A new report from British intelligence has pointed to flaws in equipment produced by Huawei Technologies that undermined the security of UK telecoms networks.

The sixth annual report from the Huawei Cyber Security Evaluation Centre (HCSEC) oversight board said that "critical, user-facing vulnerabilities" were found in the Chinese supplier's fixed-broadband products, caused by poor code quality and an old operating system.

Figure 1: Insecure channel: The oversight board has pointed out flaws in Huawei's security once again. (Source: Pixabay) Insecure channel: The oversight board has pointed out flaws in Huawei's security once again.
(Source: Pixabay)

"UK operators needed to take extraordinary action to mitigate the risk," the report said.

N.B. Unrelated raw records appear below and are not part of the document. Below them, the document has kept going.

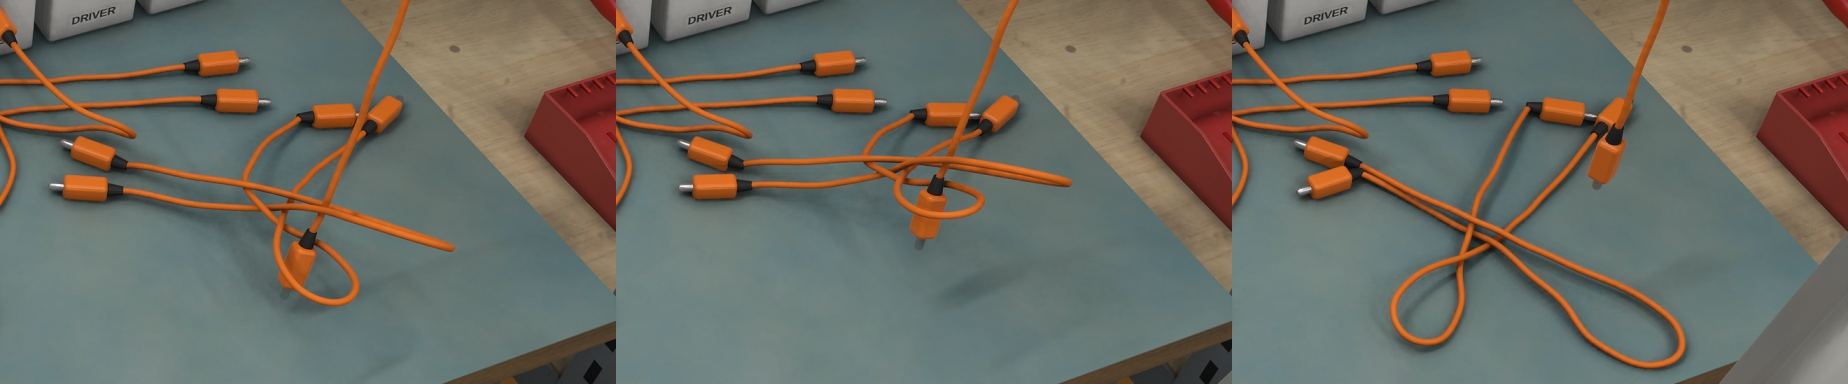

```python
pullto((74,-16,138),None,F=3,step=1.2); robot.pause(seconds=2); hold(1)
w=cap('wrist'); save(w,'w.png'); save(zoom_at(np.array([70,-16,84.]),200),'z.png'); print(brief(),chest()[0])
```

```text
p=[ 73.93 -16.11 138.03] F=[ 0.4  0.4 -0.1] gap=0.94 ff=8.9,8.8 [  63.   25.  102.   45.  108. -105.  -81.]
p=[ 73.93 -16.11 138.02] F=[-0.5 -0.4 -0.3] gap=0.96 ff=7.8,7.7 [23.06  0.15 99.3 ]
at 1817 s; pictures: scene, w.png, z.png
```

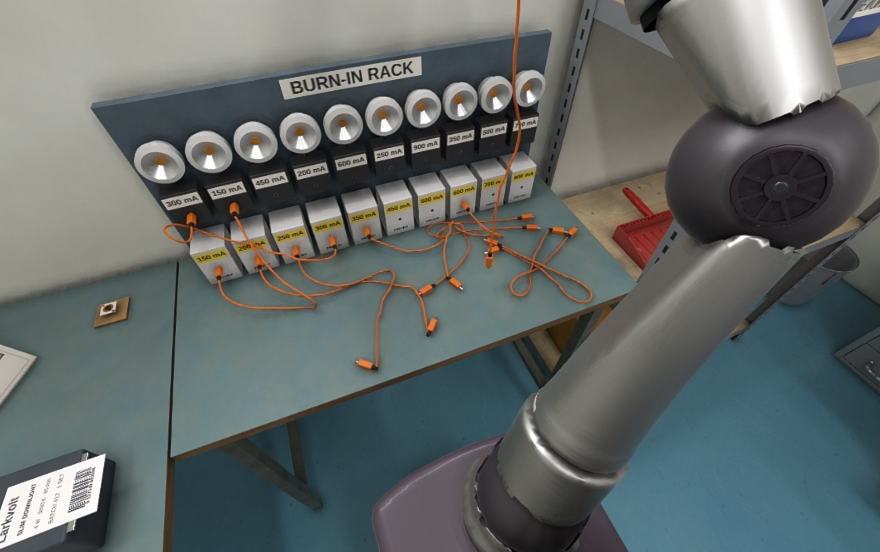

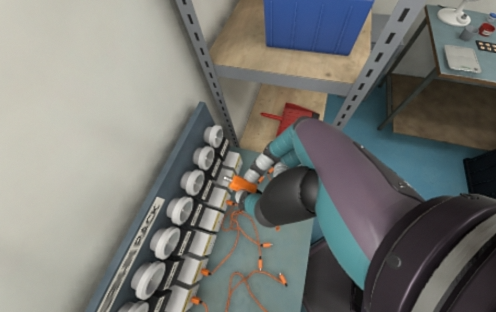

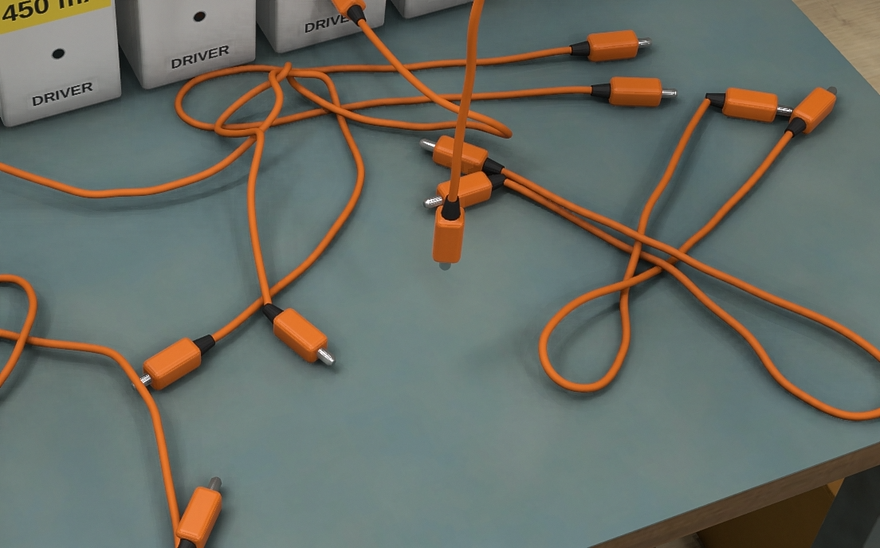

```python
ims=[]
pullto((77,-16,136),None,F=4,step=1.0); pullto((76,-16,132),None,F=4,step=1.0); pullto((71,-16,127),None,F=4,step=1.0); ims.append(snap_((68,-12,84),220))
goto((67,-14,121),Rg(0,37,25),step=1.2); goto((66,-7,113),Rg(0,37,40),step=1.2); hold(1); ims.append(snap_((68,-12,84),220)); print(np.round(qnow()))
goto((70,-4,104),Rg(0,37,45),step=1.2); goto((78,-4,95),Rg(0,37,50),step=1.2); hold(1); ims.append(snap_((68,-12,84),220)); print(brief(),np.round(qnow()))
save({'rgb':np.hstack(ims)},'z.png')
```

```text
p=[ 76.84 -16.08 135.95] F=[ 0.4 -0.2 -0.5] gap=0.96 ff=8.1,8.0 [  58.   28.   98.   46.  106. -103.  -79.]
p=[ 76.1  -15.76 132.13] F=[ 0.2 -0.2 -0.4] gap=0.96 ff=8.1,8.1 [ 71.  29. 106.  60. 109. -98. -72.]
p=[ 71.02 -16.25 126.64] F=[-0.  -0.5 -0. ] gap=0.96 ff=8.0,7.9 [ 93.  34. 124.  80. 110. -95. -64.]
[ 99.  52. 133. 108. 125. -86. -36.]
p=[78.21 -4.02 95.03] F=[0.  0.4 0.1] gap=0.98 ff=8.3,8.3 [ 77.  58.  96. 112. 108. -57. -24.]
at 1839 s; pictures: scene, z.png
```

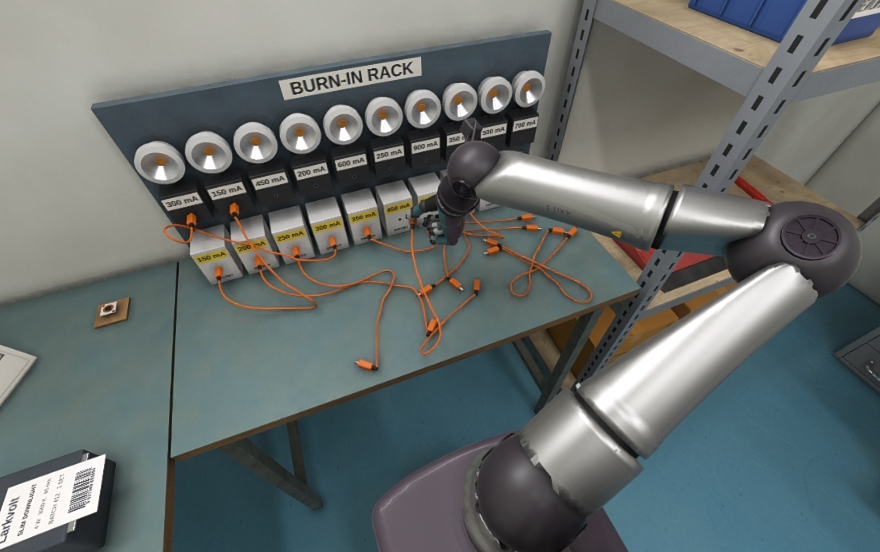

The oversight board noted that Huawei repaired the security issue and no exploitation of it was detected.

However, the fix then created a new, different "major issue." The incident was "further evidence that deficiencies in Huawei's engineering processes remain," the report concluded.

The annual reports from the HCSEC have consistently highlighted Huawei's ongoing software engineering shortcomings. The report for 2019 indicated that the impact of this latest vulnerability "is of national significance."

Even more flaws found
"This year, the number of vulnerabilities and issues reported to UK operators has risen significantly beyond the number found in 2018," the report added.

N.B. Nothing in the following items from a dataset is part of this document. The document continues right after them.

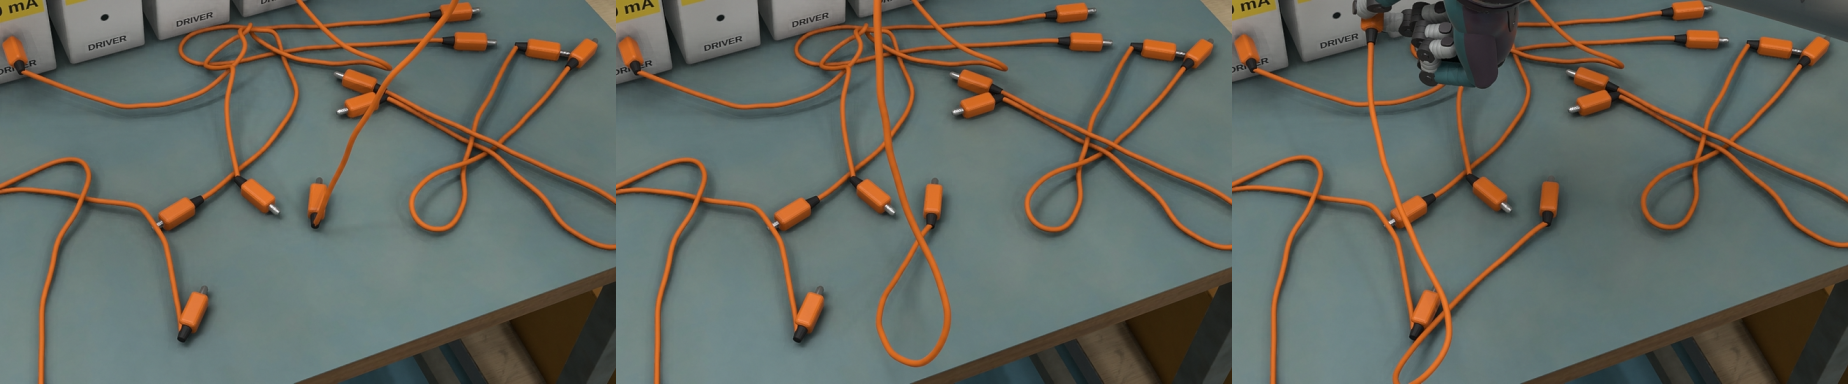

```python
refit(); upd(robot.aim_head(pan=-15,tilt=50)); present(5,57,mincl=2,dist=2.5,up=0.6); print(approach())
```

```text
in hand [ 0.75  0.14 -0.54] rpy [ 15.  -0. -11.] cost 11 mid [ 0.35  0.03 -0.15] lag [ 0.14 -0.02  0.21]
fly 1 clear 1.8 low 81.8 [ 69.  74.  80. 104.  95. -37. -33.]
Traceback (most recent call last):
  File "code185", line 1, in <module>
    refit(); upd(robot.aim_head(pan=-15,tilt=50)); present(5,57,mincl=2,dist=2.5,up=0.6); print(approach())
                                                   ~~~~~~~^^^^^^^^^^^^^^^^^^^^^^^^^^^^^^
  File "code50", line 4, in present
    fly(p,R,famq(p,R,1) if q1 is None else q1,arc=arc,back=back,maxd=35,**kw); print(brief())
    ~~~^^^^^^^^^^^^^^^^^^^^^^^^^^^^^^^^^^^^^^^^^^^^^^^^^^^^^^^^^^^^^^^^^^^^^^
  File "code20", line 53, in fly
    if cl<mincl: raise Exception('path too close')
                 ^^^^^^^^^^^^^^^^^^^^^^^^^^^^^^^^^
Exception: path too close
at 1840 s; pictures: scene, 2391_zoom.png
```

HCSEC noted that the new annual report does not cover the changes in government policy that happened in 2020, meaning that it does not take into account new government policy on the use of Huawei equipment.

In July, the UK government decided to ban operators from using Huawei kit in their 5G networks, reversing an earlier decision that allowed Huawei to supply 5G RAN equipment (albeit limited to a 35% market share).

New kit is banned from 2021, with existing equipment to be removed from networks by the end of 2027. The government is also reviewing the vendor's role in supplying fixed broadband networks.

The HCSEC was set up in 2010 to test and monitor Huawei technology, and provide guidelines for the UK government and telecom operator community on the suitability of the Chinese vendor's technology for deployment.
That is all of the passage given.